Bayangkan mawar yang ini. Dengan warna kuning yang begitu pucat hingga nyaris putih, merah yang memutih menjadi salmon, pusaran warna dalam satu mekar kecil. Â Bayangkan aromanya, manis dan segar, dan mungkin kamu akan mengerti mengapa Ksatria Aneka Warna dari Gurun Mengaum memilih nama yang tidak menyenangkan untuk dirinya sendiri.
Ranum tidak bertarung dengan pedang. Senjata pilihannya adalah kata-kata, kekuatan janji dan ingatan serta penyesalan, ketakutan dan kerinduan serta ilusi. Ksatria kuning dan merah dan salmon dan putih siap sedia, mengikutinya dan mantra yang dia ciptakan.
Dengan kekuatan seperti itu, Ranum dapat melakukan pekerjaan besar di Gurun Mengaum, tetapi dia malah memilih menggunakan kekuatannya untuk keuntungannya sendiri. Gurun Mengaum tidak memiliki raja, tidak ada pangeran, tidak ada adipati. Mereka menjalankan negeri  mereka menurut cara lama, yaitu berdasarkan pilihan rakyat.
Inilah yang memungkinkan Ranum mengubah jalannya sejarah selama era Ksatria Mawar.
Ilusi yang paling baik diciptakan oleh Ranum adalah ilusi ketakutan, dan orang-orang yang ketakutan akan melakukan apa saja untuk mengusir rasa takut itu, untuk mendapatkan kembali dunia tempat mereka bisa merasa aman lagi.
Dia menciptakan ancaman di semua sisi, ancaman di dalam perbatasan Gurun Mengaum itu sendiri, hantu kehancuran dari luar dan kemerosotan dari dalam. Ketika sekelompok ksatria pemberontak dari Kerajaan Laut Dalam menyerang kota-kota di sepanjang perbatasan barat, menculik perempuan dan merampas kekayaan, melalui kata-kata Ranum itu menjadi ancaman terhadap dasar cara hidup mereka, gelombang bahaya dari barat yang akan menyapu kebebasan dan kemakmuran Negeri Kemarau Abadi. Ranum menyelenggarakan perang di luar pertempuran-pertempuran kecil. Mengubah pertempuran kecil untuk pertahan wilayah menjadi serangan skala penuh. Perintah ilusinya disampaikan sedemikian rupa sehingga orang-orang di Tanah Kemarau Abadi dan Ksatria Mawar yang bertempur dalam pasukannya semua percaya bahwa perang yang mereka lakukan adalah pembalasan semata, bukan agresi.

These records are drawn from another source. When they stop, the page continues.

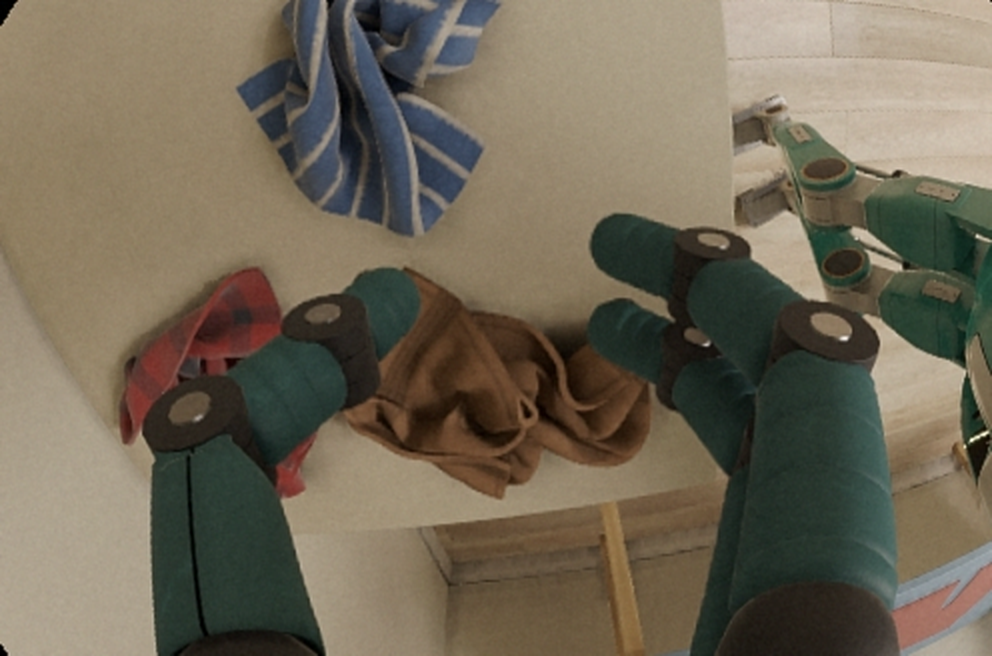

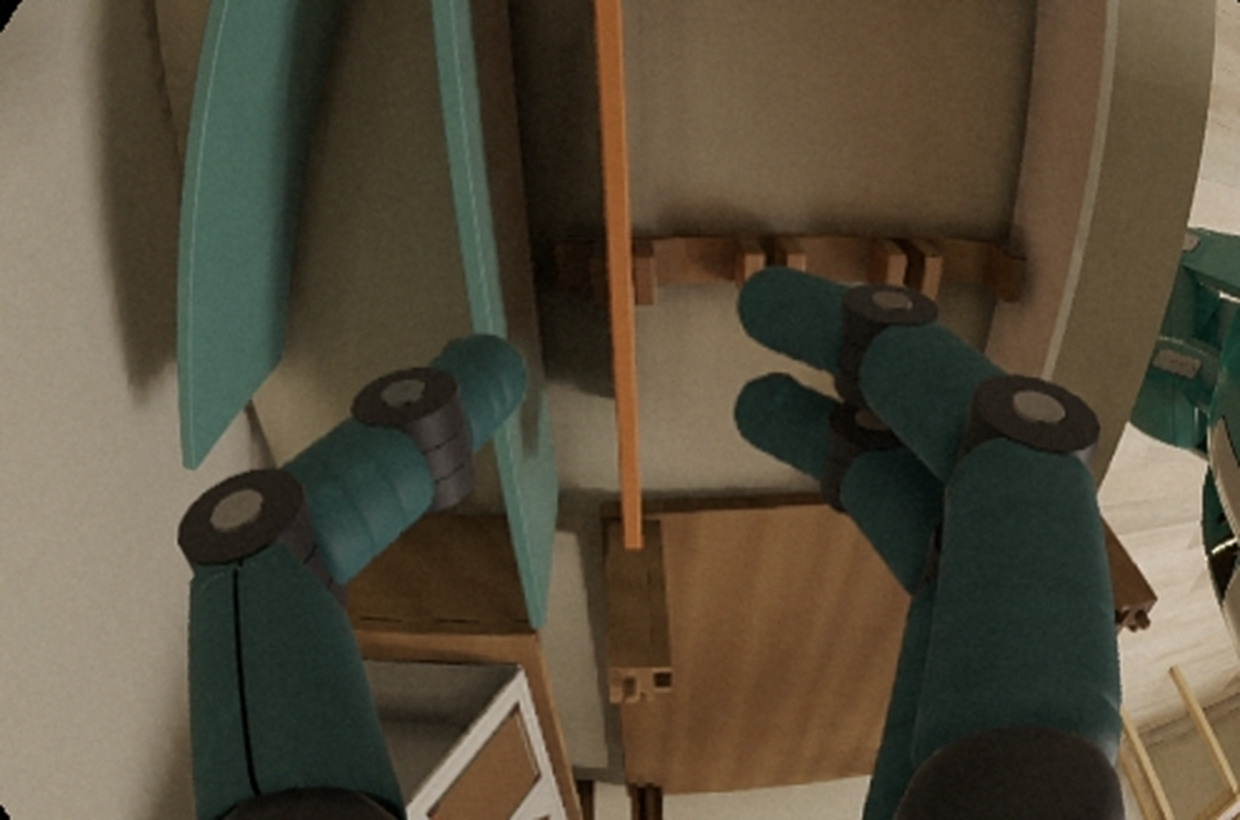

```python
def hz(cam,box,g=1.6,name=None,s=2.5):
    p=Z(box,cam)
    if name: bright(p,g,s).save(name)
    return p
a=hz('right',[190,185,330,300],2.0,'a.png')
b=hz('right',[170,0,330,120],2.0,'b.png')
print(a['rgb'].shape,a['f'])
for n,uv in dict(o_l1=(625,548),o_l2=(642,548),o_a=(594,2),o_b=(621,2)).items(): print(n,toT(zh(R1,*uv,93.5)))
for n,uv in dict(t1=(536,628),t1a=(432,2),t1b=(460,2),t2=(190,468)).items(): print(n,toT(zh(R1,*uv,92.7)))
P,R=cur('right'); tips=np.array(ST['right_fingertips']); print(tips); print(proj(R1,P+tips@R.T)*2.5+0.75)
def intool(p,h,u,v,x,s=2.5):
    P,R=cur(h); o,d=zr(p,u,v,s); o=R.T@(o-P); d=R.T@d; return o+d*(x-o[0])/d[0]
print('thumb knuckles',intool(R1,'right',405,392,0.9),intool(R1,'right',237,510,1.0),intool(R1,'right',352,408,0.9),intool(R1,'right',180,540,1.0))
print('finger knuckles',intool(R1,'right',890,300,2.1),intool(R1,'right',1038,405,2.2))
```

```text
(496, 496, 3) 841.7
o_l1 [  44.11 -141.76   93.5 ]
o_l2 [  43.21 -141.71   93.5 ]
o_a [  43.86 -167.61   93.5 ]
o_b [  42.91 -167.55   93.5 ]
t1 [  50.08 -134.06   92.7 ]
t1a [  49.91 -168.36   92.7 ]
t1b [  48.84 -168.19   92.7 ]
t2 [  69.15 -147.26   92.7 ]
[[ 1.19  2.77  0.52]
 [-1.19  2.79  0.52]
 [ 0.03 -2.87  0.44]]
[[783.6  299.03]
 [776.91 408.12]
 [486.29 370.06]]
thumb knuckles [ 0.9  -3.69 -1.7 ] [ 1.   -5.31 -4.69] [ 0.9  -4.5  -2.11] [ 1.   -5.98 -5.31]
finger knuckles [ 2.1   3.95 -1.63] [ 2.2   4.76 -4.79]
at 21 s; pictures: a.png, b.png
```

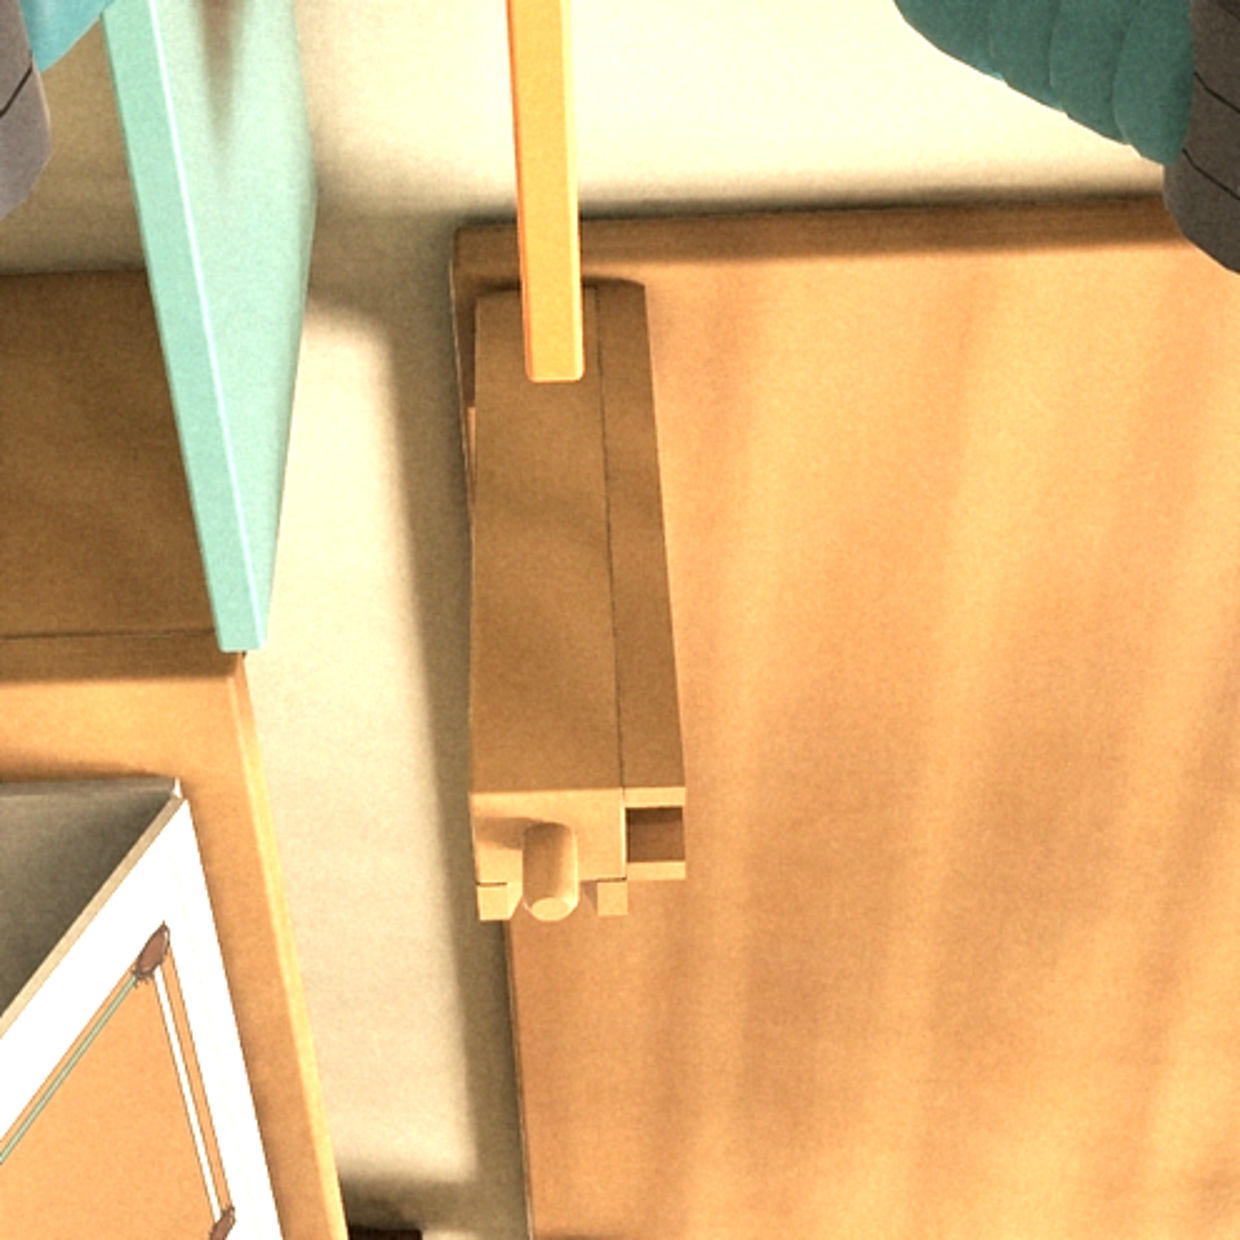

Maka perang dilancarkan melawan kerajaan Laut Dalam, dilancarkan dan dimenangkan, dan Ranum menjadi pemimpin paling kuat di sebelah barat Pegunungan Api.

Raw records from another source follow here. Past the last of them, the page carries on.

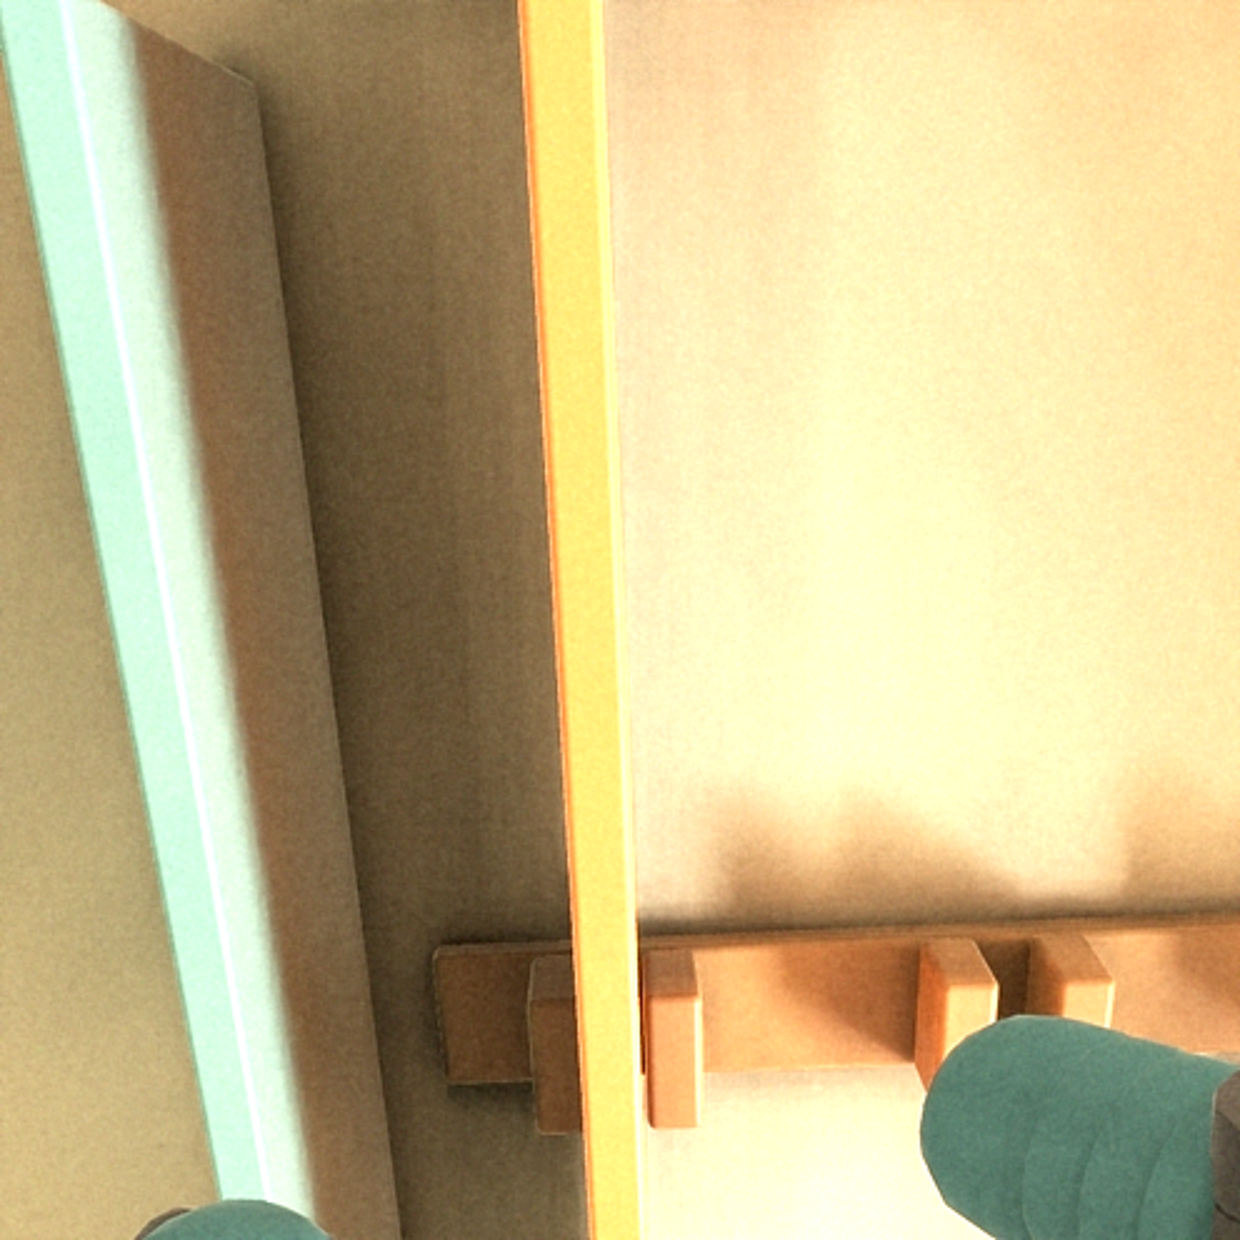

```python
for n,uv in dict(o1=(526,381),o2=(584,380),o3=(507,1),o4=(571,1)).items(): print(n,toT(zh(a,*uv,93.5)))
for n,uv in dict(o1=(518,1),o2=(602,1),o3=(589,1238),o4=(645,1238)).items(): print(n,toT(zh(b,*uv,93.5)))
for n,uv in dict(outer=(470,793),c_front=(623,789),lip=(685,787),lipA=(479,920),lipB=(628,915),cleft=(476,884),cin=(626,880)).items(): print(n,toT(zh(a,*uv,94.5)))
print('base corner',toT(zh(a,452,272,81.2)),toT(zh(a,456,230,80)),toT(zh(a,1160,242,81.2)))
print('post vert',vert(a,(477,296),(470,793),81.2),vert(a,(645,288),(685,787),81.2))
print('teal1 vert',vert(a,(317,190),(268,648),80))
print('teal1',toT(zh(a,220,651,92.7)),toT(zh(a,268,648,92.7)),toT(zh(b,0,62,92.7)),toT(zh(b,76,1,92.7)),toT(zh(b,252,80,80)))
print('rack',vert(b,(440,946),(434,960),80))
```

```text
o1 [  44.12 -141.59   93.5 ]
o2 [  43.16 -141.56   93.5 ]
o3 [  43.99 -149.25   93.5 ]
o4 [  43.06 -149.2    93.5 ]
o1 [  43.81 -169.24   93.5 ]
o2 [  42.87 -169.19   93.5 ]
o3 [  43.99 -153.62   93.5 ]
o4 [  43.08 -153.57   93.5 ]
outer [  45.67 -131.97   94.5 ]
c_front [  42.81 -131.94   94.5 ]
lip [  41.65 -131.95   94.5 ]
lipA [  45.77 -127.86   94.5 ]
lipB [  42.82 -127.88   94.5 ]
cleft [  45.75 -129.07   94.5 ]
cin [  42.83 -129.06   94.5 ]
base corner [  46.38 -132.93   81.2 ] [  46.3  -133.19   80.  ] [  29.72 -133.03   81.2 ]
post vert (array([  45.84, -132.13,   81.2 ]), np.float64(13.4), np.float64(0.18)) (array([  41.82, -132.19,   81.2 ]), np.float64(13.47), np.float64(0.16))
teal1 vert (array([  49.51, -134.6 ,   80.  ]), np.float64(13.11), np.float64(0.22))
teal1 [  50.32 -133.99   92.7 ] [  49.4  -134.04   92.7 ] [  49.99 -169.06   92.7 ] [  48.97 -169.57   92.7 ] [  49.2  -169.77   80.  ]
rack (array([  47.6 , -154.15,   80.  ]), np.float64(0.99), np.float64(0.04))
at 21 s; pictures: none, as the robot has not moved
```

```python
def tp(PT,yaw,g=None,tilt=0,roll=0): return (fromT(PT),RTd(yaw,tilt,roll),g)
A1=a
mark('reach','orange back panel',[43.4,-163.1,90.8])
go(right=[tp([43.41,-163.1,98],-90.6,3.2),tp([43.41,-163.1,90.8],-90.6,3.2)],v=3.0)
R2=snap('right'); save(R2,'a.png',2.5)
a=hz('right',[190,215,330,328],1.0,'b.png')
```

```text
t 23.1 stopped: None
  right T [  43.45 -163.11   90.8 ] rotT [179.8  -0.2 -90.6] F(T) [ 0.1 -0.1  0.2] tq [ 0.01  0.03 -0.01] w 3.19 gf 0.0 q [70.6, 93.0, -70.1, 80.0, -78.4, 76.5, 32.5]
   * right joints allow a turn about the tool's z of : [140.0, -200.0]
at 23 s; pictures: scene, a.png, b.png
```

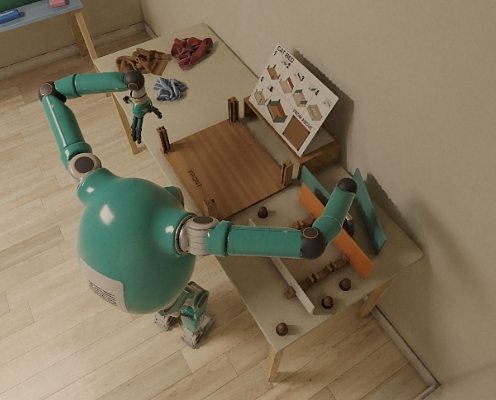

Perang yang dimulai oleh Ranum ini bukanlah jenis perang yang pernah terjadi di negeri-negeri ini sebelumnya, setidaknya tidak dalam rentang waktu yang diingat sejarah. Perang yang terus berlanjut selama ada Ksatria Mawar, perang antara Pasukan Matahari dan Tentara Bulan adalah perang ideologi, bertempur sesekali dan seringkali tidak sama sekali, sebuah kontes antara sihir dan nalar, berjuang lebih untuk hati daripada untuk kemenangan.

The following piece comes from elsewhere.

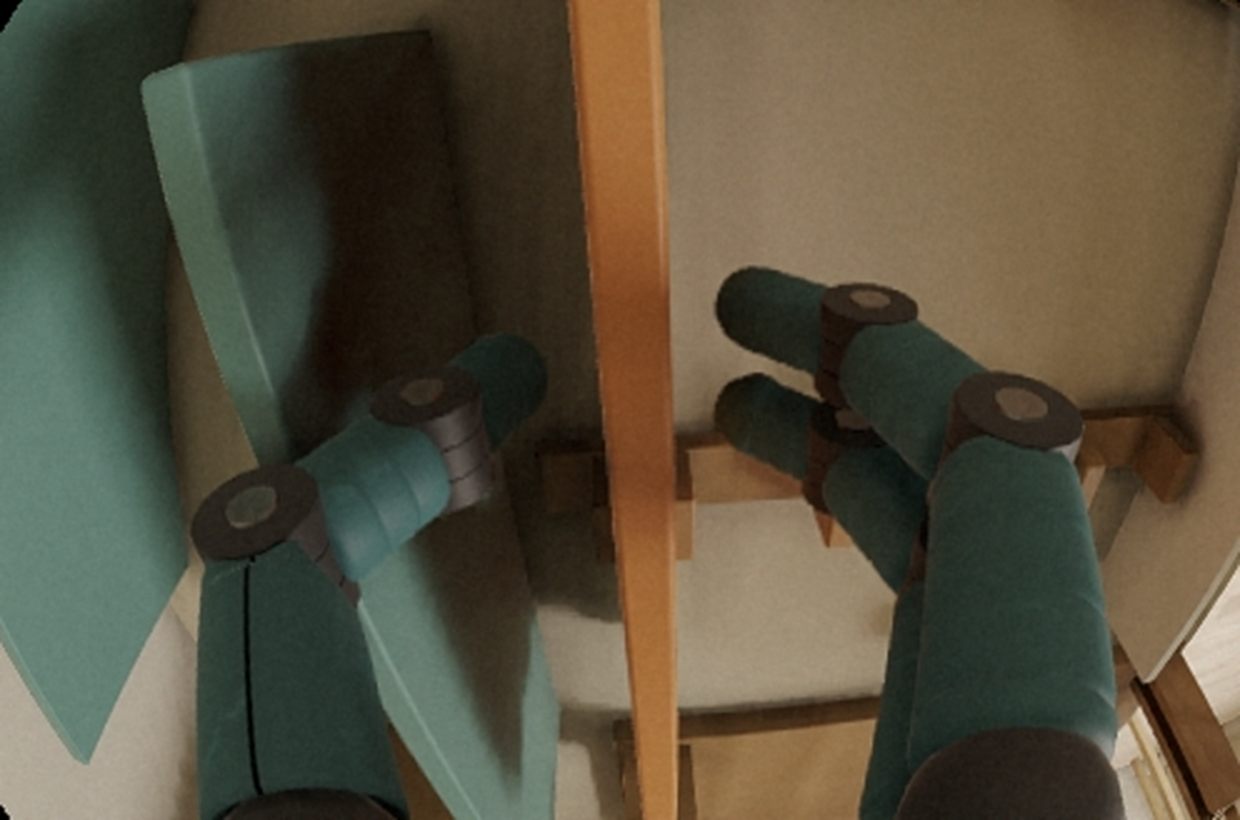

Perang Ranum berbeda. Dia dan Para Ksatria Aneka Warna berjuang untuk penaklukan dan pengembangan wilayah kekuasaan, hanya untuk Gurun Mengaum dan Tanah Kemarau Abadi.
Aku ingin bercerita kepadamu bahwa ekspedisi penaklukan yang dilakukan Ranum ke timur Pegunungan Api telah berhasil dihentikan, bahwa orang-orang yang dipimpinnya siuman tersadar dari mantranya dan menggulingkannya, bahwa dia gagal mempertahankan kekuasaannya yang telah berlangsung selama beberapa dasawarsa, yang berhasil memperluas wilayah ketakutan ke utara, selatan, timur, barat.
Tetapi ada beberapa cerita tidak memiliki akhir yang bahagia.